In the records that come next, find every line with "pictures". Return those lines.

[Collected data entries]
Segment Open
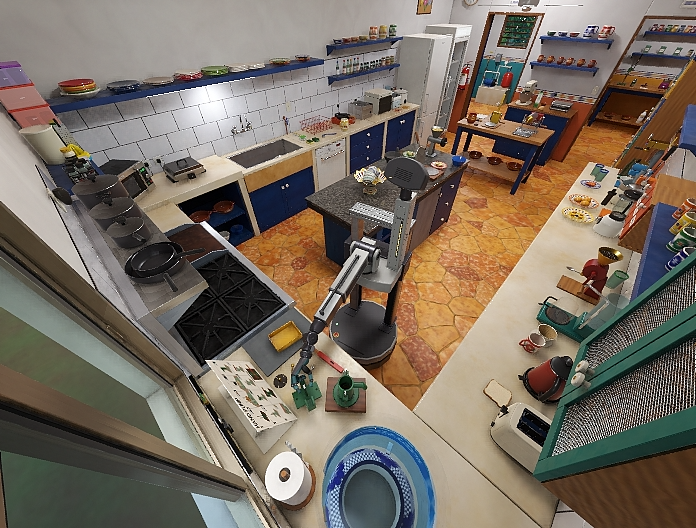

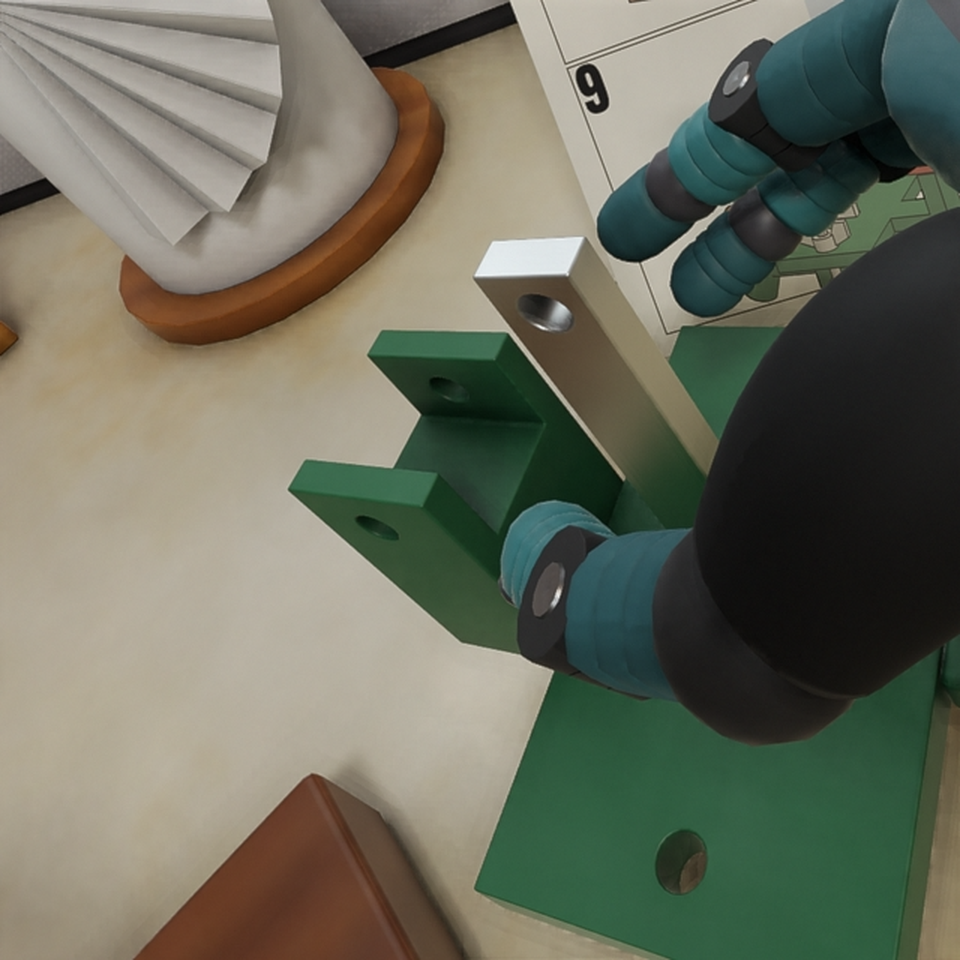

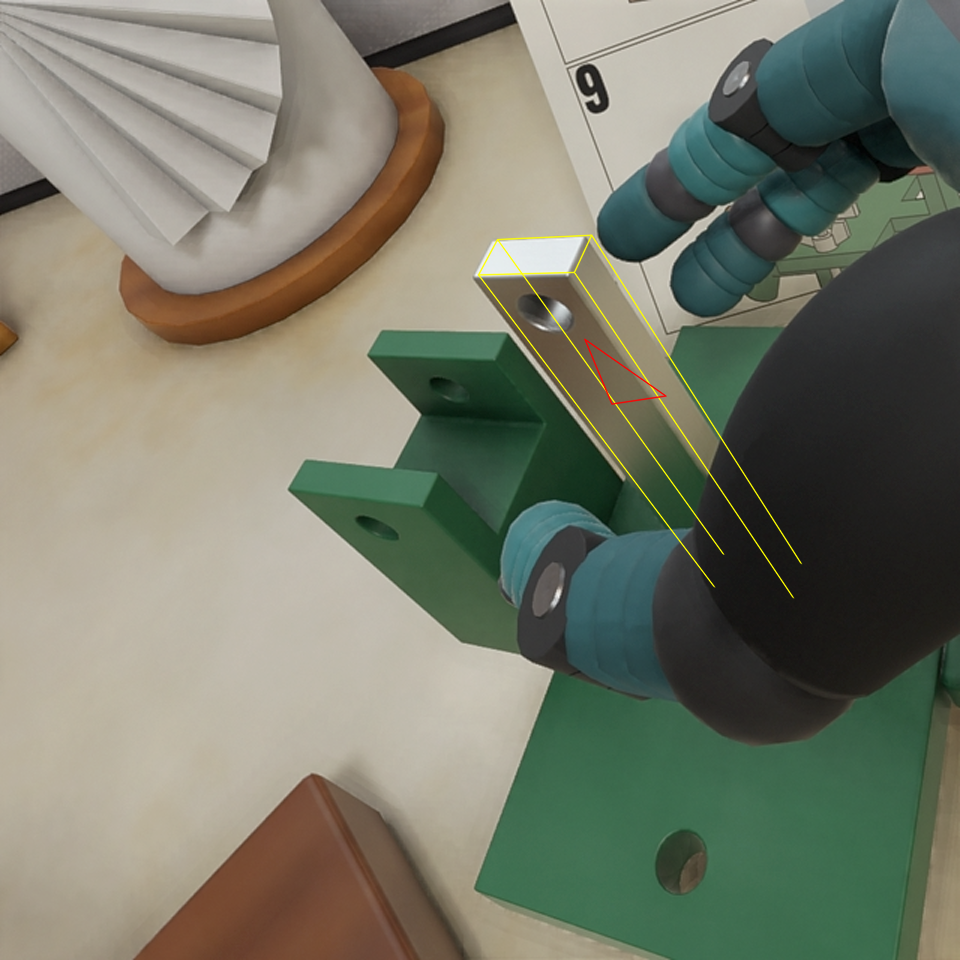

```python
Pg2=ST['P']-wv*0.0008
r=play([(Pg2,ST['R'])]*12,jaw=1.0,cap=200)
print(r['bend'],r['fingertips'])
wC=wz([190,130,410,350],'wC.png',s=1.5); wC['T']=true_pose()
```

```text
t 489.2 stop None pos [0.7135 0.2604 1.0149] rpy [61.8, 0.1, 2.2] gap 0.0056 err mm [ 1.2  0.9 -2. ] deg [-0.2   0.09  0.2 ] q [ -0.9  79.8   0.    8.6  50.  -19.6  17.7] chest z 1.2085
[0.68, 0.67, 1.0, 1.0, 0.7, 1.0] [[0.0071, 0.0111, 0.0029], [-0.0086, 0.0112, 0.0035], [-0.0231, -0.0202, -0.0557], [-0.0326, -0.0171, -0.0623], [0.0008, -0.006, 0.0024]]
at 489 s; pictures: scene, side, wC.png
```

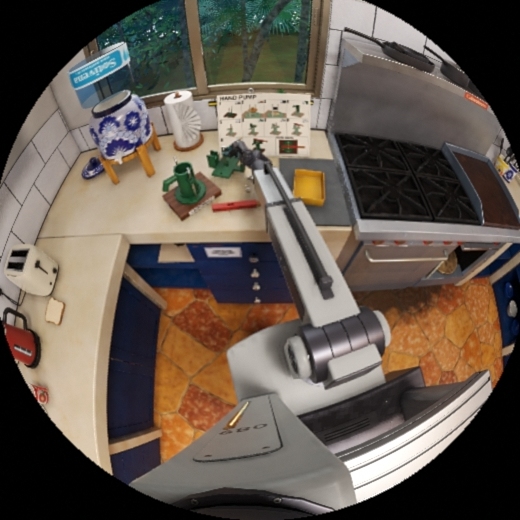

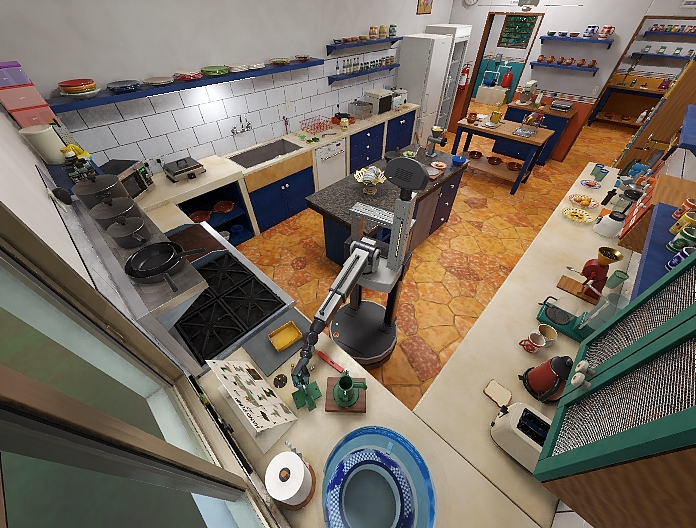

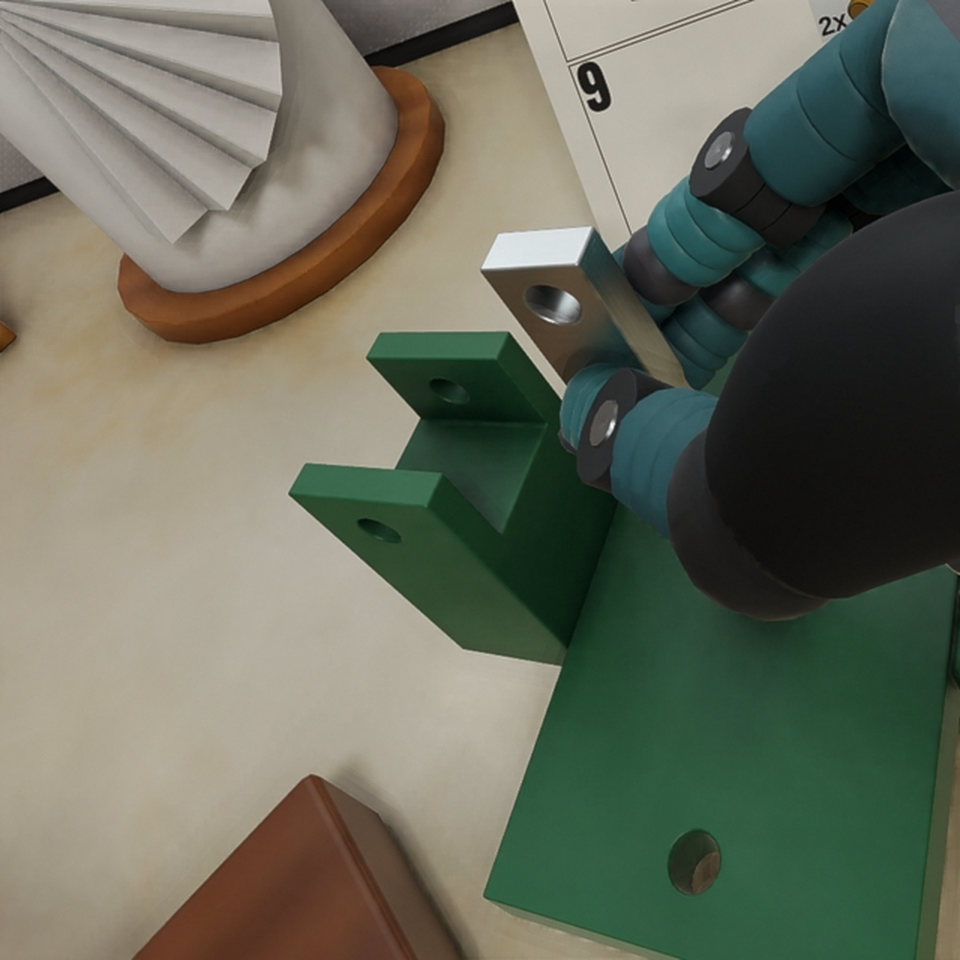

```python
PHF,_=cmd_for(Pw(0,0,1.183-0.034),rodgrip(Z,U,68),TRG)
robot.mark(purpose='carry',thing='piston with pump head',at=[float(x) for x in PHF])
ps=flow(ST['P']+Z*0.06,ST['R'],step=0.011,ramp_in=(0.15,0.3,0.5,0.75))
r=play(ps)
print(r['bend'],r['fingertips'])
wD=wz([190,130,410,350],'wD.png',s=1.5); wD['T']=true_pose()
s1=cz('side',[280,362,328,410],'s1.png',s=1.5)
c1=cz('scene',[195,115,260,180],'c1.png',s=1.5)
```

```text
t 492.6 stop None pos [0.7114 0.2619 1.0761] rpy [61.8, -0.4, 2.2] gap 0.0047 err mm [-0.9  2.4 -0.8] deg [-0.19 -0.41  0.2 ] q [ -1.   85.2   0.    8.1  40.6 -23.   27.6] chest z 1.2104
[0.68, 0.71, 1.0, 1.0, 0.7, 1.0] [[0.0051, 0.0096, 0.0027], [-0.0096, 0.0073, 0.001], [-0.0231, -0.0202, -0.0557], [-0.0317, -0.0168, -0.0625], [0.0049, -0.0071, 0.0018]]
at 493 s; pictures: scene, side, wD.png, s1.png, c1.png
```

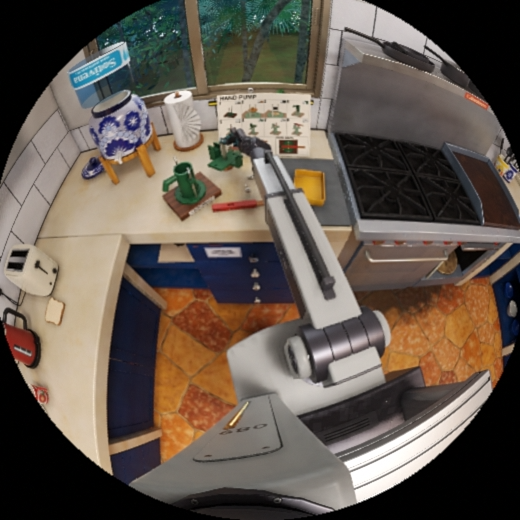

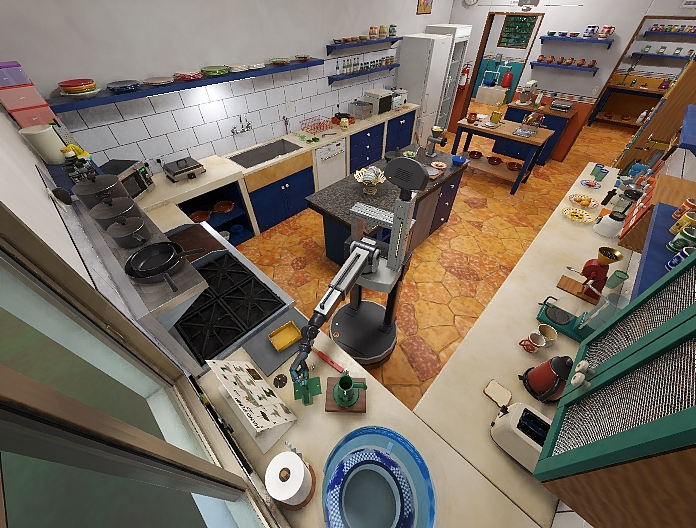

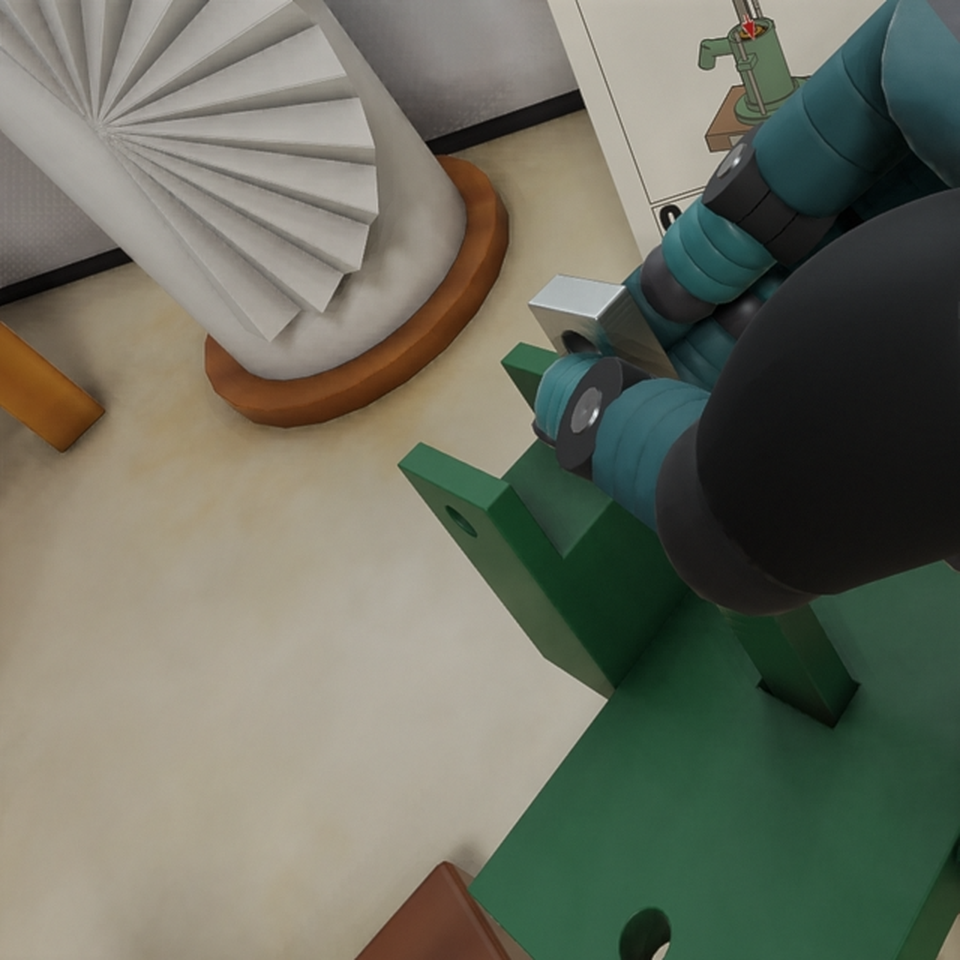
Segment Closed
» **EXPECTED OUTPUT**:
at 489 s; pictures: scene, side, wC.png
at 493 s; pictures: scene, side, wD.png, s1.png, c1.png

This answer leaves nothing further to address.